124 W. Randolph Street / Chicago / 1872-1924
Hooley moved to Chicago around 1870 and opened Hooley's Opera House in January 1871, a venue
that had previously been run as Bryan's Hall before Thomas Barbour Bryan gave Hooley a five-year lease on it.
It was successful but was destroyed in the Great Chicago Fire only nine months later.
He then opened Hooley's Theatre in a new location on Randolph Street east of LaSalle Street in 1872.
Hooley also organized a theatre stock company that featured actors including William H. Crane and James O'Neill.
Business manager Harry J. Powers took over Hooley's Theatre in Chicago after Hooley's death in 1893.
In 1898 he became full owner and renamed it as Powers' Theatre.
That year, a history of Hooley's Theatre by Lyman B. Glover was published.
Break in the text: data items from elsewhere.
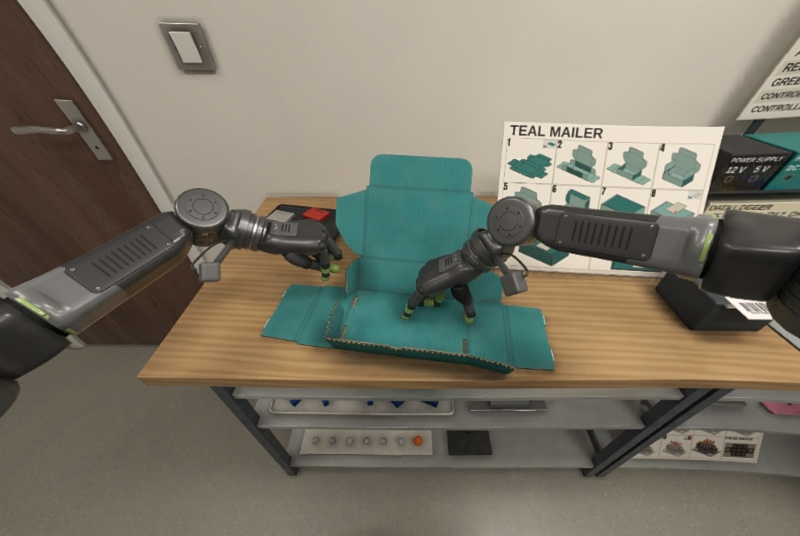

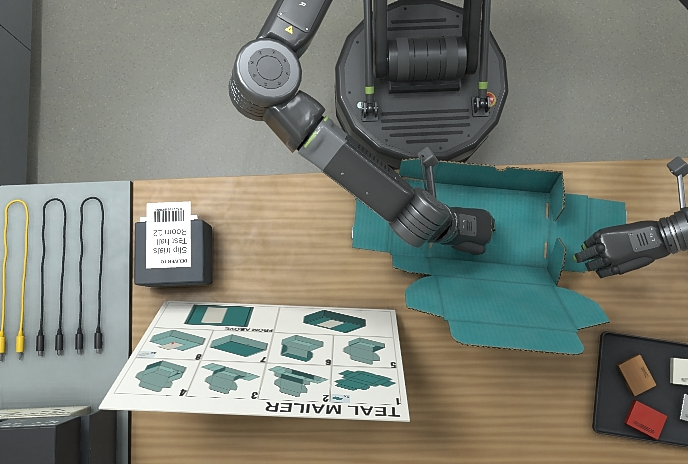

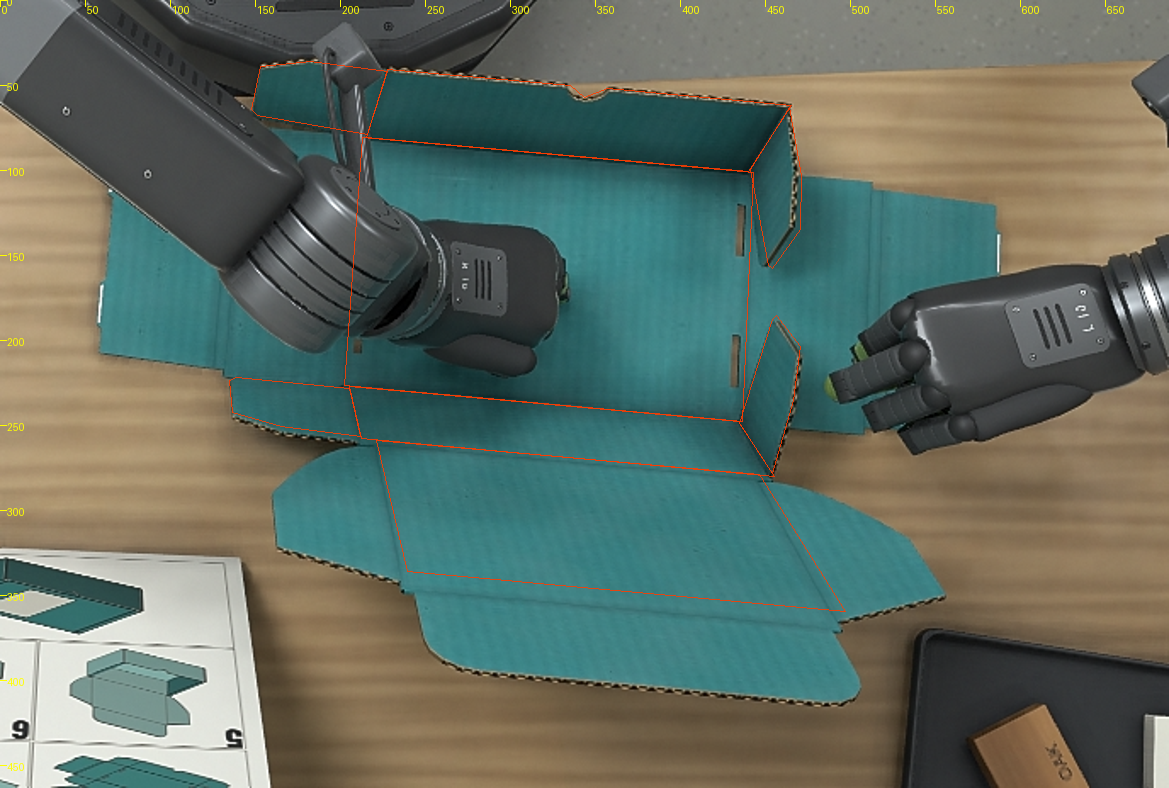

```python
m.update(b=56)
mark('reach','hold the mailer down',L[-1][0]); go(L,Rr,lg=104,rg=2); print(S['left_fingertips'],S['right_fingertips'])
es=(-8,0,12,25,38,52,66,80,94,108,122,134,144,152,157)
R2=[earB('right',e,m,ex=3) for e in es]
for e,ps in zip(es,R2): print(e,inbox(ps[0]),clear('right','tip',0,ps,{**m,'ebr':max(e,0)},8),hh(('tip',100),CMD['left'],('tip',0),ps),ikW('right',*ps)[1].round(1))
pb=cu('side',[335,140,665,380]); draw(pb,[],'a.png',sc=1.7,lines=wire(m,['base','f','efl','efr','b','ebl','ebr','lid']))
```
The theatre stood until 1924,
when it was demolished to accommodate an expansion of the Sherman House Hotel.
The site is currently part of the land on which the James R. Thompson Center now sits.
Chicago Tribune, May 6, 1924
CHICAGO’S FIRST CLASS THEATER BEING DISMANTLED.
(Left to Right:) Harry J. Powers, son of proprietor of Powers’ theater; Art Colby, property man for twenty-seven years;
John E. Mooney, business manager; Sam Frankenstein, wrecker.